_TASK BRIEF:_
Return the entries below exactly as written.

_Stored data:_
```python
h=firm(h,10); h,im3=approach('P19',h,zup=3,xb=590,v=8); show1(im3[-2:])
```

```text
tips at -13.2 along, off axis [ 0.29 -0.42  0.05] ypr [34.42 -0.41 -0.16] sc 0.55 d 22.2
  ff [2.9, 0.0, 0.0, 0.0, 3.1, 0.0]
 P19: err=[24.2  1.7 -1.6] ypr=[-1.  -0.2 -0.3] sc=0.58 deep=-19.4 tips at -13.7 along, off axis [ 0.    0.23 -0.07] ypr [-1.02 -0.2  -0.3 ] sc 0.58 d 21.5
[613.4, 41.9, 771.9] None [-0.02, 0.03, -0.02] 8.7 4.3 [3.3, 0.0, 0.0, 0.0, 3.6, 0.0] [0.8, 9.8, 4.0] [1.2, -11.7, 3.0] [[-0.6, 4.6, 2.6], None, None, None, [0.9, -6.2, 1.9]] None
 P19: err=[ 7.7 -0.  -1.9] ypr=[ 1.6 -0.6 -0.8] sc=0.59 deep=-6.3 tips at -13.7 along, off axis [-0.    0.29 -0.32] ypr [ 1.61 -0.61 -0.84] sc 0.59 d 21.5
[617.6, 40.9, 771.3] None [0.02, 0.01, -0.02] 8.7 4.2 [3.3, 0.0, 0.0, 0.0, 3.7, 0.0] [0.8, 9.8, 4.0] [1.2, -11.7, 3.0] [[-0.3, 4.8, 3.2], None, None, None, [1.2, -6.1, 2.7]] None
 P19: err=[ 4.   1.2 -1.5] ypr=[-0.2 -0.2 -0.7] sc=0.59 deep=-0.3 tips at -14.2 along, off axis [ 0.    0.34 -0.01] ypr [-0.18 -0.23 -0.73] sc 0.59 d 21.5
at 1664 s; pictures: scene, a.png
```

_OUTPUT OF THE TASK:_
```python
h=firm(h,10); h,im3=approach('P19',h,zup=3,xb=590,v=8); show1(im3[-2:])
```

```text
tips at -13.2 along, off axis [ 0.29 -0.42  0.05] ypr [34.42 -0.41 -0.16] sc 0.55 d 22.2
  ff [2.9, 0.0, 0.0, 0.0, 3.1, 0.0]
 P19: err=[24.2  1.7 -1.6] ypr=[-1.  -0.2 -0.3] sc=0.58 deep=-19.4 tips at -13.7 along, off axis [ 0.    0.23 -0.07] ypr [-1.02 -0.2  -0.3 ] sc 0.58 d 21.5
[613.4, 41.9, 771.9] None [-0.02, 0.03, -0.02] 8.7 4.3 [3.3, 0.0, 0.0, 0.0, 3.6, 0.0] [0.8, 9.8, 4.0] [1.2, -11.7, 3.0] [[-0.6, 4.6, 2.6], None, None, None, [0.9, -6.2, 1.9]] None
 P19: err=[ 7.7 -0.  -1.9] ypr=[ 1.6 -0.6 -0.8] sc=0.59 deep=-6.3 tips at -13.7 along, off axis [-0.    0.29 -0.32] ypr [ 1.61 -0.61 -0.84] sc 0.59 d 21.5
[617.6, 40.9, 771.3] None [0.02, 0.01, -0.02] 8.7 4.2 [3.3, 0.0, 0.0, 0.0, 3.7, 0.0] [0.8, 9.8, 4.0] [1.2, -11.7, 3.0] [[-0.3, 4.8, 3.2], None, None, None, [1.2, -6.1, 2.7]] None
 P19: err=[ 4.   1.2 -1.5] ypr=[-0.2 -0.2 -0.7] sc=0.59 deep=-0.3 tips at -14.2 along, off axis [ 0.    0.34 -0.01] ypr [-0.18 -0.23 -0.73] sc 0.59 d 21.5
at 1664 s; pictures: scene, a.png
```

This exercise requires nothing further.